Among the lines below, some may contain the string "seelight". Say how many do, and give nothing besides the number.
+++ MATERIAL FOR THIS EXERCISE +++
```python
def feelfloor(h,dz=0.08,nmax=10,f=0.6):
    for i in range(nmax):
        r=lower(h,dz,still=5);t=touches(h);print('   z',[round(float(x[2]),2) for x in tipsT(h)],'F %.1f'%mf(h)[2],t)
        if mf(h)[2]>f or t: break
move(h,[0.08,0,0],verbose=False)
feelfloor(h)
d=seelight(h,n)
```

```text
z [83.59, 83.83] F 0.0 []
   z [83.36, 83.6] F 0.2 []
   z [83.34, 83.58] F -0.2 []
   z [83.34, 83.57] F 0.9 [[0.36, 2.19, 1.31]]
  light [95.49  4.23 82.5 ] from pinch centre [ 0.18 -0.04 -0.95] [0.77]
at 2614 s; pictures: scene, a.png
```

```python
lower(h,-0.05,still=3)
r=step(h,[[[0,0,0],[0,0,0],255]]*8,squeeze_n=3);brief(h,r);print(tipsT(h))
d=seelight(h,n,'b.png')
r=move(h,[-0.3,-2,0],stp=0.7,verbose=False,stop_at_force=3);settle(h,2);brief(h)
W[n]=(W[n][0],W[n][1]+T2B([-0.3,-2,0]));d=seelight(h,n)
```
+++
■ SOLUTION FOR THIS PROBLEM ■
3